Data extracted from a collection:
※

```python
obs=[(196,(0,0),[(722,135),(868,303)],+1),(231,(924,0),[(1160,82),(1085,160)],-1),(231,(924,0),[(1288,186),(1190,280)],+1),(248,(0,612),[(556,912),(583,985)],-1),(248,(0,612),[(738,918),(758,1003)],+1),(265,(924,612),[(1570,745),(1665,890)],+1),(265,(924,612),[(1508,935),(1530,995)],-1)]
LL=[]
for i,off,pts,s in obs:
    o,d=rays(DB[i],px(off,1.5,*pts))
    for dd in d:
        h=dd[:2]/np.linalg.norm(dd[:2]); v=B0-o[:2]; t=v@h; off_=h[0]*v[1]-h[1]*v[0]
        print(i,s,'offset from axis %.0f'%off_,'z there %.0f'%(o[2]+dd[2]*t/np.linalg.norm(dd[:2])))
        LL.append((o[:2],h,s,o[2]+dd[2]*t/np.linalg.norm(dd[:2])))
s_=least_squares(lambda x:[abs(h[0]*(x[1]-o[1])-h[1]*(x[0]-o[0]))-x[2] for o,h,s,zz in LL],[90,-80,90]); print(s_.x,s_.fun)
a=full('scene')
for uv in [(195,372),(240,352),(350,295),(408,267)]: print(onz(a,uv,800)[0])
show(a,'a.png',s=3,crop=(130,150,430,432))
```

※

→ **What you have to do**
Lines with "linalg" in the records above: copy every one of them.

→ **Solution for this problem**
        h=dd[:2]/np.linalg.norm(dd[:2]); v=B0-o[:2]; t=v@h; off_=h[0]*v[1]-h[1]*v[0]
        print(i,s,'offset from axis %.0f'%off_,'z there %.0f'%(o[2]+dd[2]*t/np.linalg.norm(dd[:2])))
        LL.append((o[:2],h,s,o[2]+dd[2]*t/np.linalg.norm(dd[:2])))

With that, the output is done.